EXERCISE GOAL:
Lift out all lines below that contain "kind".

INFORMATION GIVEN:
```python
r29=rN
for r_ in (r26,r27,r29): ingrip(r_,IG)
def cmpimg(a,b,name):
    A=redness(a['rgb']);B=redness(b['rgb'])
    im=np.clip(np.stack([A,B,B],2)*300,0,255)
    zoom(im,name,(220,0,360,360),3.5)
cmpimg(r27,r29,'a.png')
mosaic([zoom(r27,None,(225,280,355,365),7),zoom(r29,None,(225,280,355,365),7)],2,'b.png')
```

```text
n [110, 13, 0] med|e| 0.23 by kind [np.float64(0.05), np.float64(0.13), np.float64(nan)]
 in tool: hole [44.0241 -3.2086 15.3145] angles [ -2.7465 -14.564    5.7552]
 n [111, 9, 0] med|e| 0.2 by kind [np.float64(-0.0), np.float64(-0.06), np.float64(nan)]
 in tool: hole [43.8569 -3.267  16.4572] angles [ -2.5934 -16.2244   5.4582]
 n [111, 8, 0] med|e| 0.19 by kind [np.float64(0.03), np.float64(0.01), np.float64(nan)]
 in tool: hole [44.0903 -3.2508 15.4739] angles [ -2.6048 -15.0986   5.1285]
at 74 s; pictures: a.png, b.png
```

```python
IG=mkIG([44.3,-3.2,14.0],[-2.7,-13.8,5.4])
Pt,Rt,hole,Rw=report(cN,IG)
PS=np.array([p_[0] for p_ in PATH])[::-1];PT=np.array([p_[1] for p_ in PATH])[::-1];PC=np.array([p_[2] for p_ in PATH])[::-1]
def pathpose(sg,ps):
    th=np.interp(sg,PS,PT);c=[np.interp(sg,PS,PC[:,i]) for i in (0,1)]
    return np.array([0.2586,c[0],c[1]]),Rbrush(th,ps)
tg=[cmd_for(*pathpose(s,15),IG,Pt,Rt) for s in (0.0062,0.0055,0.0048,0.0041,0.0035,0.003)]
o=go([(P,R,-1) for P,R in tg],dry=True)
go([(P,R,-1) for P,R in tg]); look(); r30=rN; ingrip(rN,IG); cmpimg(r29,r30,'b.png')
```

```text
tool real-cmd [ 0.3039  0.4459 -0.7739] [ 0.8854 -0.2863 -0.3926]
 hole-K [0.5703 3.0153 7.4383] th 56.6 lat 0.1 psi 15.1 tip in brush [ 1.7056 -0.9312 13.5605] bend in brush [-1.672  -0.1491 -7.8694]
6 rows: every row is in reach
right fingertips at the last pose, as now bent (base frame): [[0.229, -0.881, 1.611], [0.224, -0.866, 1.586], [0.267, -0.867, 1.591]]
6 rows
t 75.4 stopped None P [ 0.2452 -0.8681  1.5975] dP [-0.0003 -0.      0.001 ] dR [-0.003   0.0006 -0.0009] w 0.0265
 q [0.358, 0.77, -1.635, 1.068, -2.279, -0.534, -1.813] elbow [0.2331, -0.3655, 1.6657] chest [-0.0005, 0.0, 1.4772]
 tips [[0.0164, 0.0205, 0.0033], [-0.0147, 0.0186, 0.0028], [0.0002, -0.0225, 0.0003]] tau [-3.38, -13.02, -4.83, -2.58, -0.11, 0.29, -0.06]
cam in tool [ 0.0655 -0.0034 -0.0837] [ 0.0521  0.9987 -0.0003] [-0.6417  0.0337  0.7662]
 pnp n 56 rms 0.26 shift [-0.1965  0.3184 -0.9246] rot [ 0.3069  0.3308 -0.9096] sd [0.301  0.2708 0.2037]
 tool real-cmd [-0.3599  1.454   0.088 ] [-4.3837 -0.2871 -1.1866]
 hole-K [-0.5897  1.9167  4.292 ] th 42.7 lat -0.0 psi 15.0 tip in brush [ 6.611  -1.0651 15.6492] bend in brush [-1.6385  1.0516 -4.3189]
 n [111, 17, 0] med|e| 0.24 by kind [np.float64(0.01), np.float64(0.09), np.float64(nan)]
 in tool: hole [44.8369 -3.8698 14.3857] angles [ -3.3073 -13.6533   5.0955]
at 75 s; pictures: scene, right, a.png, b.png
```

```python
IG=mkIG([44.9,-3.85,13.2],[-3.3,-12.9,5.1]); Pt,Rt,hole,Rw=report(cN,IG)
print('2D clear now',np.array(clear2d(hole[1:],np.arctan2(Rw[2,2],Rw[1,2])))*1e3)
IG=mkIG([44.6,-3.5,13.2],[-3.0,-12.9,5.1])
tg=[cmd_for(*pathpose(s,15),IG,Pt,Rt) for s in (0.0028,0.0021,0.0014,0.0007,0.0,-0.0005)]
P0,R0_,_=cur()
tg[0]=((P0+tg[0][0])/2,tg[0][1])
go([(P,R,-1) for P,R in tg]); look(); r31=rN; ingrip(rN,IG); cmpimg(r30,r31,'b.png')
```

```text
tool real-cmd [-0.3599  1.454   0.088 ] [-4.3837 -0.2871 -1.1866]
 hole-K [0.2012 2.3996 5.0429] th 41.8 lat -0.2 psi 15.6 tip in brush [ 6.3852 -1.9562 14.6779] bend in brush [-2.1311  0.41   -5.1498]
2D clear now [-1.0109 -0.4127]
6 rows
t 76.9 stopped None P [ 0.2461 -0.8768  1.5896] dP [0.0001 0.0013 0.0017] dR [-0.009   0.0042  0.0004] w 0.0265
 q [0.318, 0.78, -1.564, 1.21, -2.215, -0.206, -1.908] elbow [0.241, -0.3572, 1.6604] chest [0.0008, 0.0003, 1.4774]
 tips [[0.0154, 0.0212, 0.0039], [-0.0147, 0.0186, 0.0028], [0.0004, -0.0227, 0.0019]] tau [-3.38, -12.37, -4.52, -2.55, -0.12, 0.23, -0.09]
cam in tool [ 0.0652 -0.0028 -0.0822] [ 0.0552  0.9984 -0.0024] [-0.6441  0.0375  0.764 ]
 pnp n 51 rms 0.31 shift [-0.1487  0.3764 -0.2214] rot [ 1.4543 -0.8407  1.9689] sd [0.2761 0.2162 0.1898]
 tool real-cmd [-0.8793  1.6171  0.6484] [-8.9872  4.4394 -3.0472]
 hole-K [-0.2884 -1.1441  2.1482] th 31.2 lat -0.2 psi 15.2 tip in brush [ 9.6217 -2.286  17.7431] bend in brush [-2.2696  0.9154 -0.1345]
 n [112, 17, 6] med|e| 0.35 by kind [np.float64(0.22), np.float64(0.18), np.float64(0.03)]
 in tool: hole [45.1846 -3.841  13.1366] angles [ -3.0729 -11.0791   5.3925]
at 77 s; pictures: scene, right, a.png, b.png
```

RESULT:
n [110, 13, 0] med|e| 0.23 by kind [np.float64(0.05), np.float64(0.13), np.float64(nan)]
 n [111, 9, 0] med|e| 0.2 by kind [np.float64(-0.0), np.float64(-0.06), np.float64(nan)]
 n [111, 8, 0] med|e| 0.19 by kind [np.float64(0.03), np.float64(0.01), np.float64(nan)]
 n [111, 17, 0] med|e| 0.24 by kind [np.float64(0.01), np.float64(0.09), np.float64(nan)]
 n [112, 17, 6] med|e| 0.35 by kind [np.float64(0.22), np.float64(0.18), np.float64(0.03)]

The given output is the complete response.